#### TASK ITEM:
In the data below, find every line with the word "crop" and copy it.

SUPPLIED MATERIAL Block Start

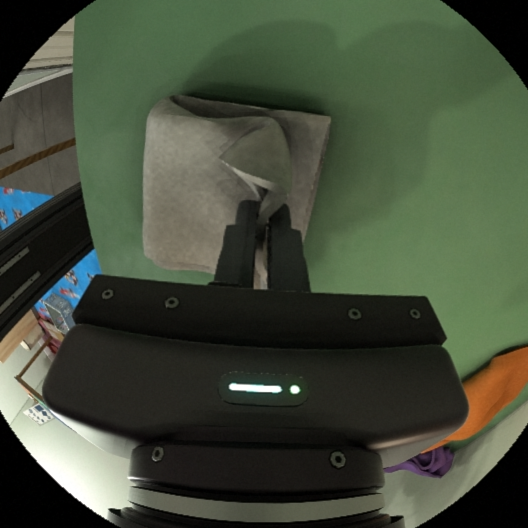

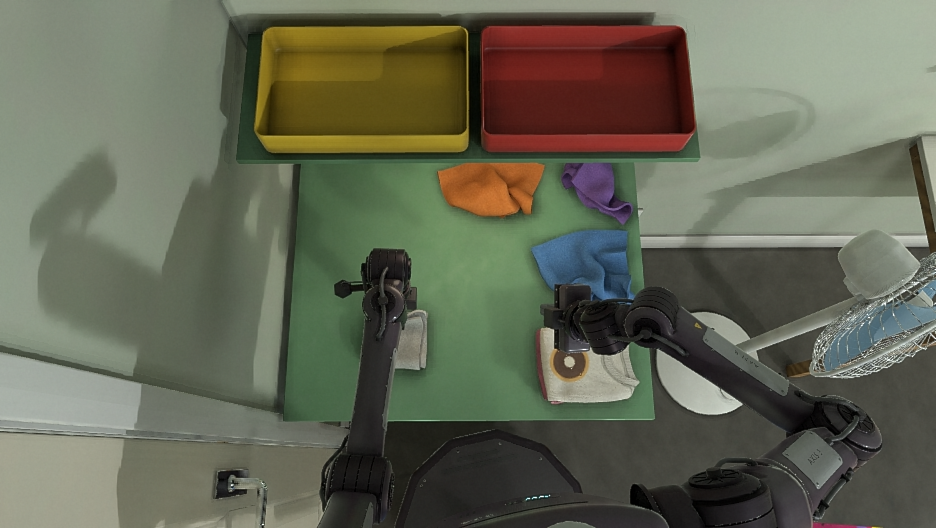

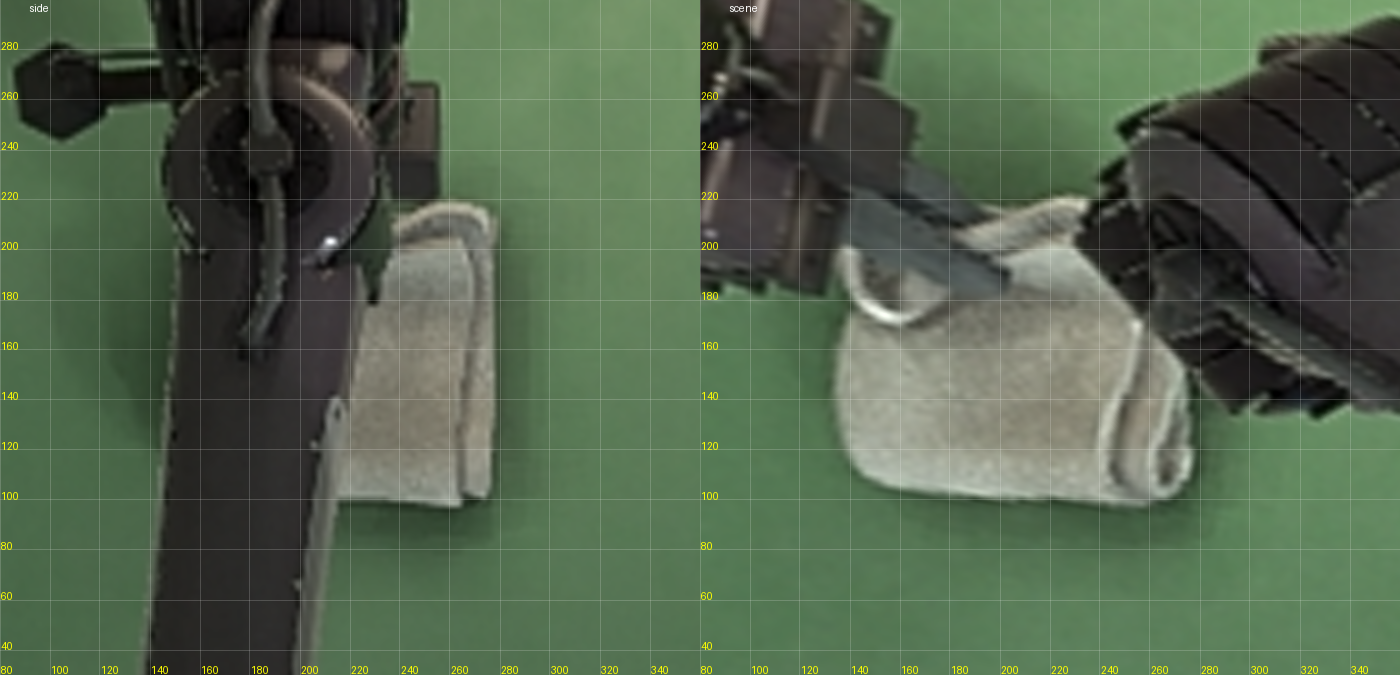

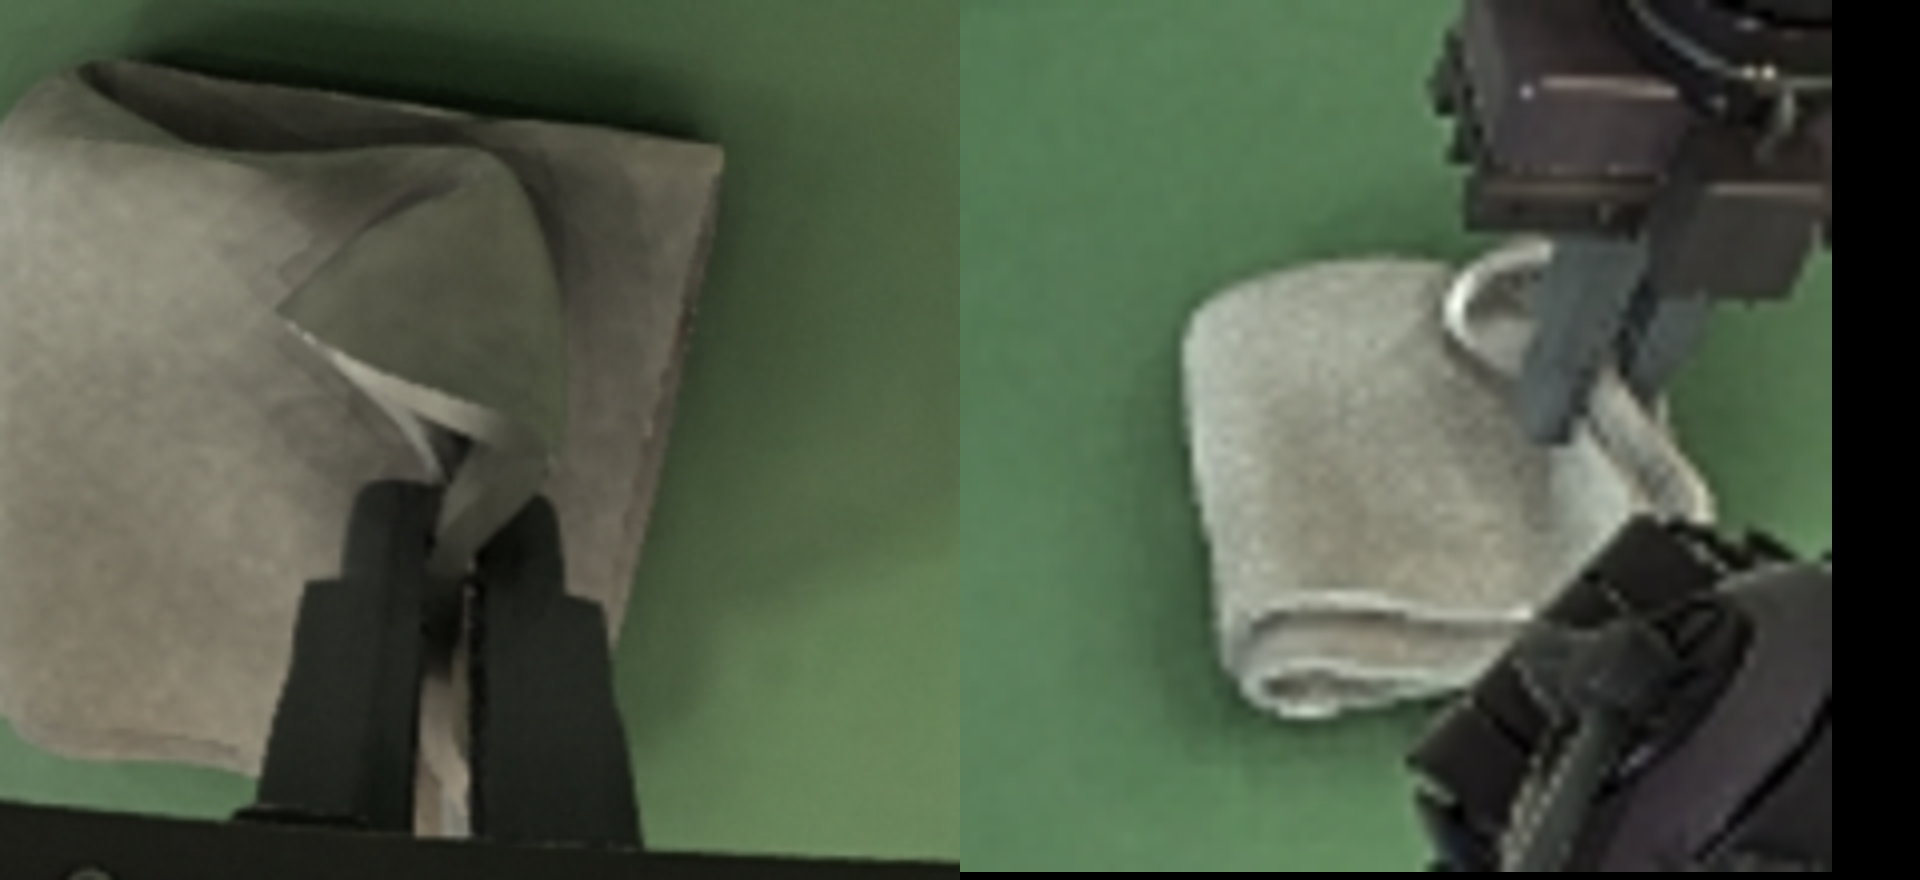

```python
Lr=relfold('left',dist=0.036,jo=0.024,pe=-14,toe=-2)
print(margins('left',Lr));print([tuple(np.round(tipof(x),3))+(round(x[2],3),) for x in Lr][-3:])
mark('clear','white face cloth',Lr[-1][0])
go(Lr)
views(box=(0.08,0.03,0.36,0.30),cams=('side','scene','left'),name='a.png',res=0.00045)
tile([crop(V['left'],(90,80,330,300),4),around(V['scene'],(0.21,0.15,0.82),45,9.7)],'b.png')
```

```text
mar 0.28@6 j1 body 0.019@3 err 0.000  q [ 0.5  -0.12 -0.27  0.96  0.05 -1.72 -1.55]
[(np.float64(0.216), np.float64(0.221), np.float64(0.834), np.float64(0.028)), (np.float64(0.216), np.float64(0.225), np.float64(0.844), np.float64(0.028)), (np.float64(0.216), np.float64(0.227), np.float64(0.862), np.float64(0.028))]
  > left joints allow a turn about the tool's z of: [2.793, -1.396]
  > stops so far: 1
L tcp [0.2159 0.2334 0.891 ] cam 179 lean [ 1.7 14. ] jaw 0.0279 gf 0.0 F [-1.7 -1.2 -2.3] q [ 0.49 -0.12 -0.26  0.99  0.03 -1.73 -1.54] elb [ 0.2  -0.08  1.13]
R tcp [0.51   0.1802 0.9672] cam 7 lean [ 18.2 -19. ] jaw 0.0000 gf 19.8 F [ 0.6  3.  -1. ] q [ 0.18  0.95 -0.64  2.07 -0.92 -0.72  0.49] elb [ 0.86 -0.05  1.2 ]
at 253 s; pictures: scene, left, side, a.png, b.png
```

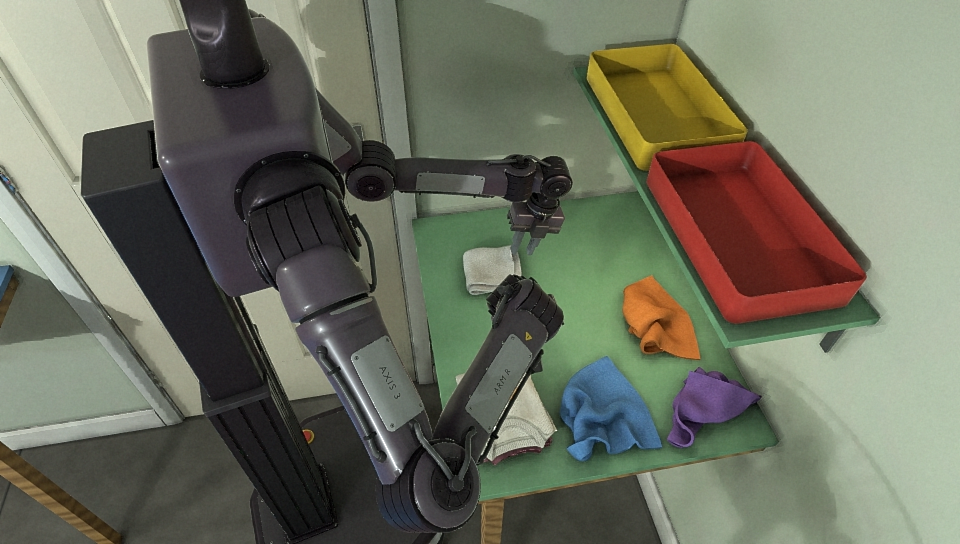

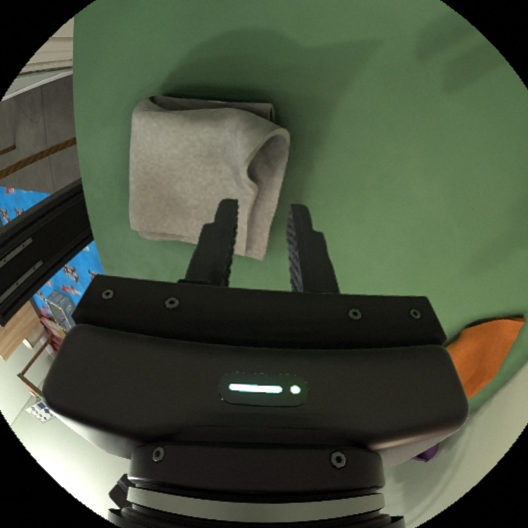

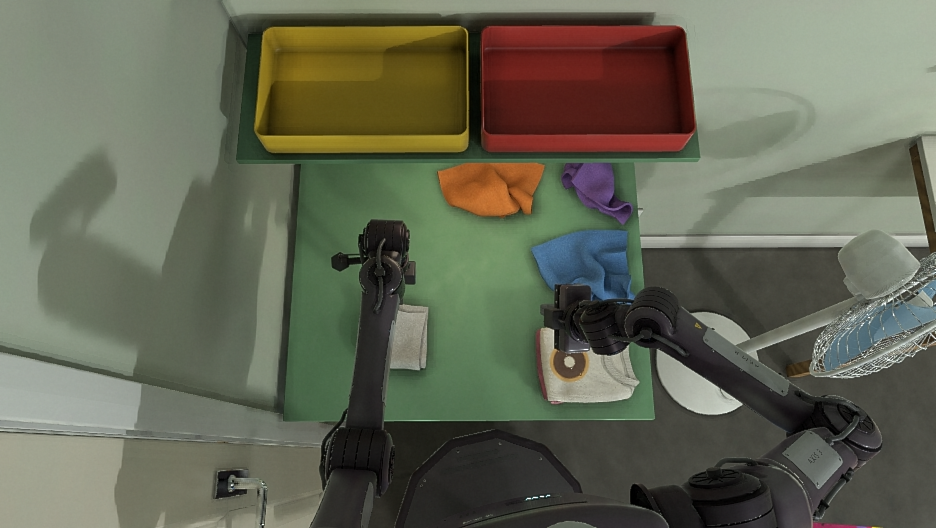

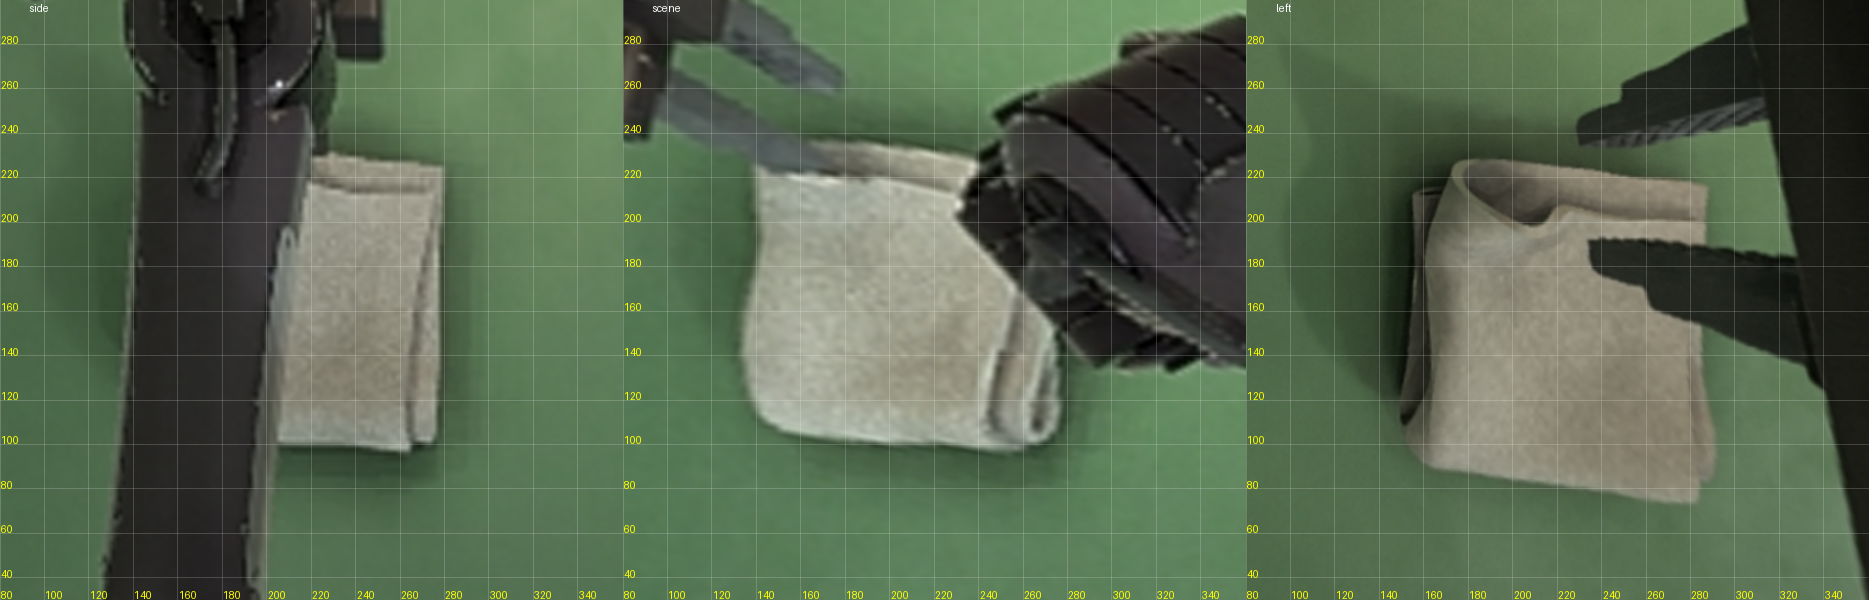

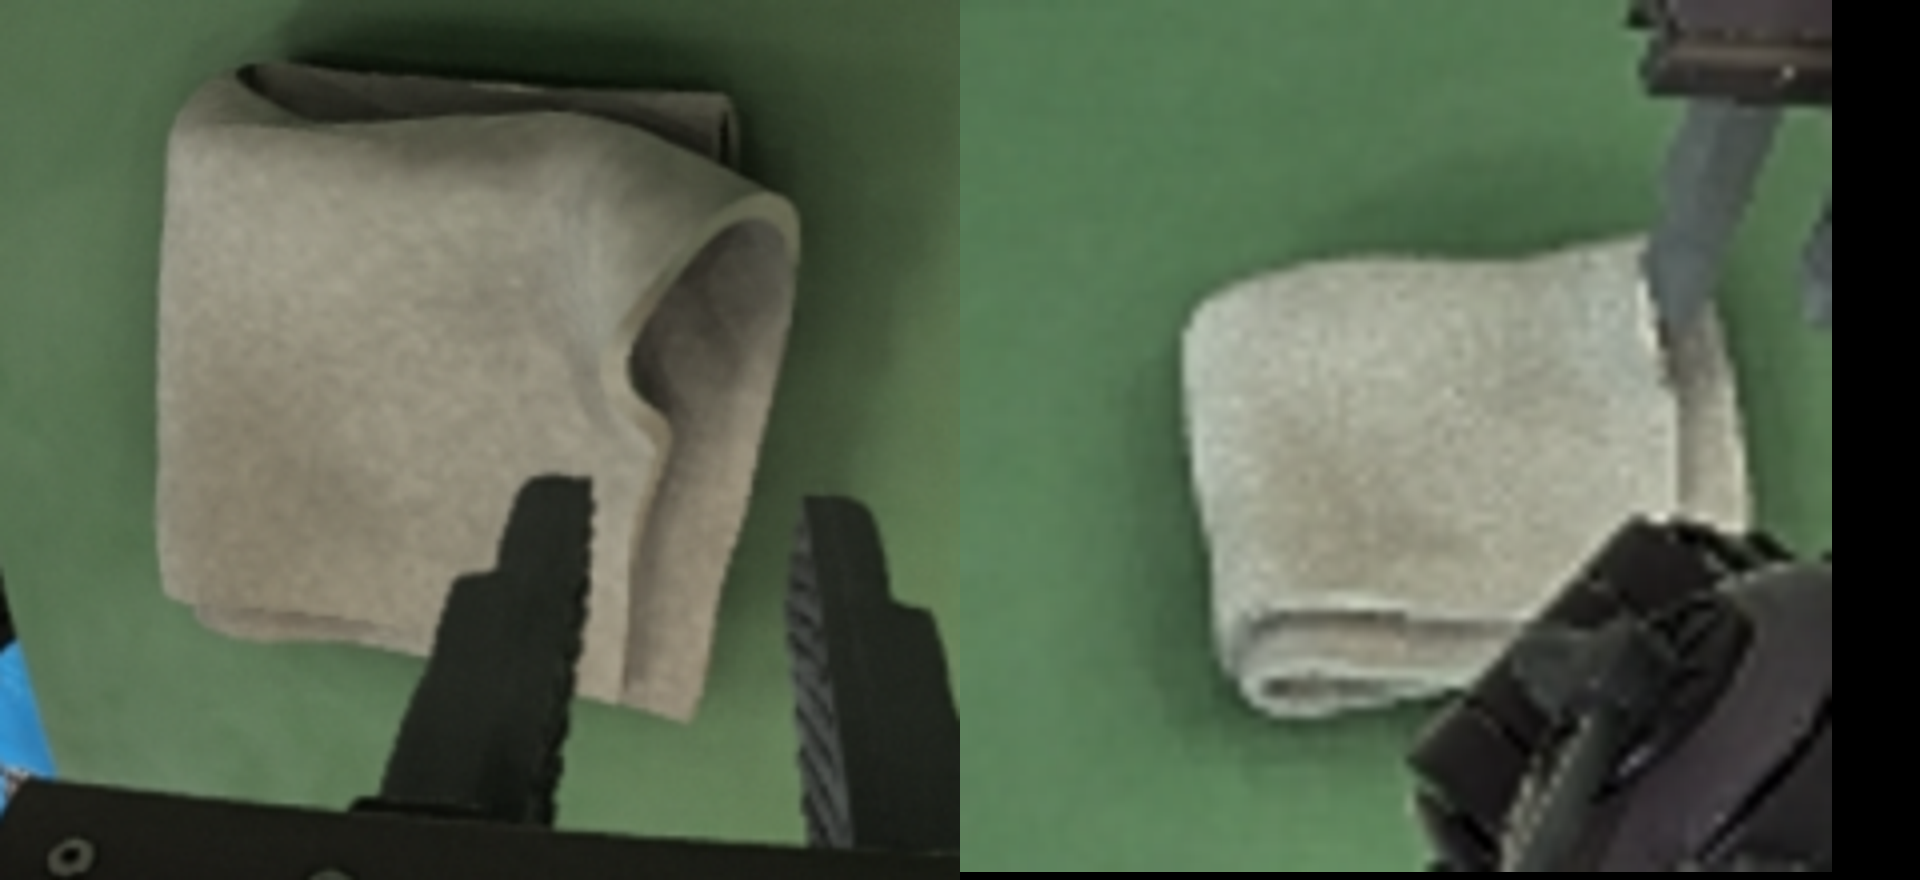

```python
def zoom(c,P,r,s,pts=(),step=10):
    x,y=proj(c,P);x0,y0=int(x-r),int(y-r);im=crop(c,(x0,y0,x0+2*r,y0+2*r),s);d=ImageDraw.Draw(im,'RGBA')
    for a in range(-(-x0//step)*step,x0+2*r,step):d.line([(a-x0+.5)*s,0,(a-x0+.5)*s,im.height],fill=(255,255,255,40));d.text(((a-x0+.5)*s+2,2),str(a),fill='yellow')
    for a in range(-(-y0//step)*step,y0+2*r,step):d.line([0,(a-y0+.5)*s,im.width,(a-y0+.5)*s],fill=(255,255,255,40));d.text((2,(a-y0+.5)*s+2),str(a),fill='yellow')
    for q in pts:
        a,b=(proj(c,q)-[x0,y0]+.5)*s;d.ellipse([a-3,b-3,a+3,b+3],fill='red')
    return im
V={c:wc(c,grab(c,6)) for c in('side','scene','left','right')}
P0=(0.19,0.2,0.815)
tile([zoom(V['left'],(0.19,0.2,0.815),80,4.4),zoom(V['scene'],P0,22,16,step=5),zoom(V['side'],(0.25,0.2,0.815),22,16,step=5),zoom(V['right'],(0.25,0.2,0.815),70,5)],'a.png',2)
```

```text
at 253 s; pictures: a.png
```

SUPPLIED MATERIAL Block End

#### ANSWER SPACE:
tile([crop(V['left'],(90,80,330,300),4),around(V['scene'],(0.21,0.15,0.82),45,9.7)],'b.png')
    x,y=proj(c,P);x0,y0=int(x-r),int(y-r);im=crop(c,(x0,y0,x0+2*r,y0+2*r),s);d=ImageDraw.Draw(im,'RGBA')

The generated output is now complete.